Andover Capital Markets, LLC

Permanent Financing For Commercial Real Estate

Home Commercial Real Estate Loan Permanent Financing

What is Permanent Financing?

A permanent loan is a long-term financing option typically used to purchase real estate. It refers to mortgages designed for stabilized commercial properties, secured by income-generating assets with predictable cash flow. Unlike short-term or construction loans, which provide temporary funding, this type of loan offer a stable, long-term solution for property owners and developers. Often called “takeout loans,” they replace interim financing once a project is completed.

After completing construction, permanent loan, spanning 15 to 30 years, allows businesses to repay short-term construction loans. Suitable for financing fixed assets like real estate, these funds can repay construction loans, facilitate property acquisition, or refinance existing debt. Businesses with a qualifying credit score and up to 85% loan-to-value ratio can secure permanent financing.

What is a Construction-to-Permanent (C-to-P) Loans?

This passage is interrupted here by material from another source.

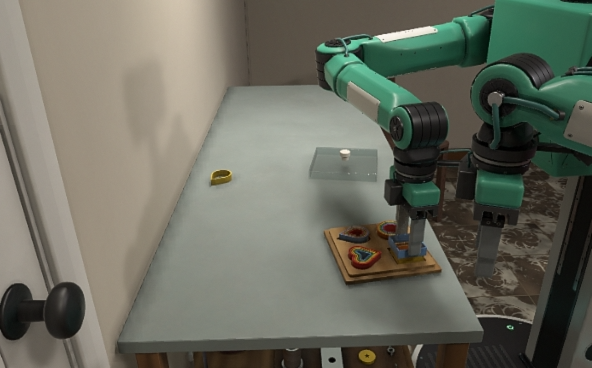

A construction-to-permanent loan is a single loan that finances both the building phase and the long-term mortgage of a property. It begins as a short-term loan to cover construction costs, then seamlessly transitions into a permanent mortgage once the project is completed. This type of financing eliminates the need for multiple loans and closings, making the process more efficient. During construction, borrowers typically make interest-only payments, which then shift to regular mortgage payments after the loan converts.

What Is Owner-Occupied Commercial Real Estate (OOCRE)?

Owner-occupied commercial real estate (OOCRE), also known as owner-user commercial real estate, refers to properties owned by the same business that operates within them. In some cases, the property may be held by an affiliated entity, such as a holding company, but it is still primarily used by the business itself.

Permanent financing is closely related to owner-occupied commercial real estate, as OOCRE loans are a specific type of permanent financing designed for businesses that occupy at least 51% of the property. These loans provide long-term financial stability for businesses looking to purchase or refinance their properties.

Refinancing Construction Project

Upon construction completion and lease-up (stabilization), the project is ready for permanent financing with amortizations for up to 30 years. Typical institutional debt terms have maturities of 10 years with an interest-rate re-set after 5 years from closing. Interest rates will be determined based on the overall property and sponsorship strength.

Common Use Cases

Stabilized properties whether multi-family, office, hospitality, industrial, self-storage, medical, government and more qualify for permanent financing with amortizations up to 30 years. Typical institutional debt terms have maturities of 10 years with an interest-rate re-set after 5 years from closing. Interest rates will vary depending on the property and sponsor strength.